Mais, quand nous connaîtrons les noms des parricides,
Prenez garde, Romains, point de grâce aux perfides;
Fassent-ils nos amis, nos femmes, nos enfans,
Ne voyez que leur crime, et gardez vos sermens.

Voyez encore l'usage, que l'auteur fait toujours de ce personnage. Il ne le fait paraître que dans les momens, où sa présence peut jeter de l'intérêt ou de l'effroi. C'est pour se plaindre à Messala, complice de Titus, des emportemens de son fils; c'est pour faire partir Tullie, dans le moment où son fils allait promettre de lui tout sacrifier; c'est pour le charger du soin de défendre Rome, quand ce fils malheureux vient de la trahir.

Dans Zaïre, ce sont Orosmane et Zaïre, qui sont les agens de leurs maux. La générosité d'Orosmane, qui délivre les chevaliers Romains, et celle de Zaïre, qui a 'demandé et obtenu la grâce de Lusignan, amènent la reconnaissance de Lusignan et de sa fille, et tous les malheurs d'Orosmane et de Zaïre. On retrouve le même artifice àpeu-près dans Alzire. C'est Alvarès, qui a obtenu la liberté

des prisonniers, parmi lesquels se trouvera son libérateur, qui deviendra le meurtrier de son fils.

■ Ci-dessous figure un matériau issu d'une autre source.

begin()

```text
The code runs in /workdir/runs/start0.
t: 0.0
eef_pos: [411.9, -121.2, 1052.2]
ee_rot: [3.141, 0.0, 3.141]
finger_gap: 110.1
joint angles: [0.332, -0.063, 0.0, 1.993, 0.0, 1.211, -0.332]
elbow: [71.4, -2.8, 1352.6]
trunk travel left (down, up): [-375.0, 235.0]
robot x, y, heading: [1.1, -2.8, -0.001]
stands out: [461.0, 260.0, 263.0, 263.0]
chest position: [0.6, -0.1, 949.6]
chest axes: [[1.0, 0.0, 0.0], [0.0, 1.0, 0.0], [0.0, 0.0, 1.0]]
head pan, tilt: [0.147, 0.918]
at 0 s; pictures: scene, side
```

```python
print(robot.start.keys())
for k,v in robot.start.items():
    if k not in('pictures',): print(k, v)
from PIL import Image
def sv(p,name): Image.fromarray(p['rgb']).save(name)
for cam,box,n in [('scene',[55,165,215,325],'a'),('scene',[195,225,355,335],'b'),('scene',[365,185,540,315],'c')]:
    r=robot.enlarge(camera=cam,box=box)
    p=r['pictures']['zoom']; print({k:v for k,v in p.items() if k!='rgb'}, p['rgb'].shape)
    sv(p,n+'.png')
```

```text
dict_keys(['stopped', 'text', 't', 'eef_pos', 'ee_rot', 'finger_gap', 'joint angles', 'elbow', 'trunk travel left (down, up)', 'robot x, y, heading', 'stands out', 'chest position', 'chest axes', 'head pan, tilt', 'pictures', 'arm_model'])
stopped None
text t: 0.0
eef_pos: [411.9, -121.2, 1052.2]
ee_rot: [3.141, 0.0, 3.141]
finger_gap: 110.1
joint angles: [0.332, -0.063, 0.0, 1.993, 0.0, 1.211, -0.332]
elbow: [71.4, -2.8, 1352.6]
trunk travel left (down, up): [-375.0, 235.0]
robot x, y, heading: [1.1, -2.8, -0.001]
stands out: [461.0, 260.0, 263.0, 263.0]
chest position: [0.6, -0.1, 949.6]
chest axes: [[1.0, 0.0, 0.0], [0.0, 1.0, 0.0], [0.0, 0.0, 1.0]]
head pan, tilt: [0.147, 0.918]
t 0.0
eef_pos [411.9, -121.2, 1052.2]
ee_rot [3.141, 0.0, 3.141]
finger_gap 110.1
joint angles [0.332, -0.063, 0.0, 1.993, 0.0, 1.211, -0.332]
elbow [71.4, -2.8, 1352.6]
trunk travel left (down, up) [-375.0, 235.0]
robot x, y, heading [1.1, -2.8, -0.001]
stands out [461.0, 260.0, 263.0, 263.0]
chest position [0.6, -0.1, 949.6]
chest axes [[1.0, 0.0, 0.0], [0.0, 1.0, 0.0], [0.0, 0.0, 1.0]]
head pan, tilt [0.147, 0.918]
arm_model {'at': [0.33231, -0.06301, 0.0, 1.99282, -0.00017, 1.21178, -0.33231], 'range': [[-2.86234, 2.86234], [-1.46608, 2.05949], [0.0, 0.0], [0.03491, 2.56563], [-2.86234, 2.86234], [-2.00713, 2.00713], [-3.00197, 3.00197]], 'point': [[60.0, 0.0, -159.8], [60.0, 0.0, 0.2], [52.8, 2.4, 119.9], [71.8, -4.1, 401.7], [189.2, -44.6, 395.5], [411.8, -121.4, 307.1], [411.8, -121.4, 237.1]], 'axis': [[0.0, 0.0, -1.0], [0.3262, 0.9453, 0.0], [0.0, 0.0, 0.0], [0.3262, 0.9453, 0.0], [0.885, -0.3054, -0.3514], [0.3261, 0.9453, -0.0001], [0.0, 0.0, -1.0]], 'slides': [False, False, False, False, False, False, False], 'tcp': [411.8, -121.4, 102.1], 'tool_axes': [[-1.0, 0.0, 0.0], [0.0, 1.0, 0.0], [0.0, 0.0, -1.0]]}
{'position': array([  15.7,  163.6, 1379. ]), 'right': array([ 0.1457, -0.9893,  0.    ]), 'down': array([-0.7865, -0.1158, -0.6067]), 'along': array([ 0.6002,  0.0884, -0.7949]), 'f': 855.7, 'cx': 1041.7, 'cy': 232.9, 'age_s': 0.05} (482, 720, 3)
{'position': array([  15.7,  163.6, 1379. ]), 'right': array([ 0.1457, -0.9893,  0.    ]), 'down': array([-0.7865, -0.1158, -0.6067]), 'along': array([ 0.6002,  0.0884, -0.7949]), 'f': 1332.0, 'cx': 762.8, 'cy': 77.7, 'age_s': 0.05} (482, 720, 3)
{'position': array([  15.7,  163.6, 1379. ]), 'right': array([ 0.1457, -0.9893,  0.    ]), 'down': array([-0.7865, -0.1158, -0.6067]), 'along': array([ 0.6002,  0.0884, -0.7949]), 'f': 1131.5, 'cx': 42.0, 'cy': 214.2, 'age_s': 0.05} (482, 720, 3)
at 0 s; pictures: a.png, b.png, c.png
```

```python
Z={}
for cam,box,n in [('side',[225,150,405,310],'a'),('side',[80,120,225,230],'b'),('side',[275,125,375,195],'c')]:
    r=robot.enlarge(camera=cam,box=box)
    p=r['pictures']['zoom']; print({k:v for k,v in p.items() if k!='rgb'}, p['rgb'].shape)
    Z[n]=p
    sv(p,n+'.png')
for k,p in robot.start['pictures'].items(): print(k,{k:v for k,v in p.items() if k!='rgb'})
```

Préparer et suspendre, sont les deux grands secrets du. théâtre. Un incident est-il d'une grande importance? Faites-le pressentir à plusieurs esprits, mais sans le laisser deviner. Est-il moins intéressant? Contentez-vous d'en laisser entrevoir le genre. Voyez avec quel soin l'auteur de Mérope, insiste sur les moyens de détruire la puissance de Polifonte; voyez comment il prévient toutes les objections, qu'on peut lui faire. C'est encore une adresse théâtrale d'aller au-devant des objections, fut-on même dans l'impossibilité de les détruire. Le spectateur, content de voir que l'auteur n'a point péché par ignorance, prend le change, et impute tout à la difficulté du sujet.

L'art de tenir les esprits en suspens n'est pas moindre que celui de préparer. Cette adresse a souvent fait le succès de plusieurs ouvrages assez médiocres. C'est elle qui a soutenu si long-tems la Sophonisbe de Mairet. Nos grands maîtres n'y manquent jamais.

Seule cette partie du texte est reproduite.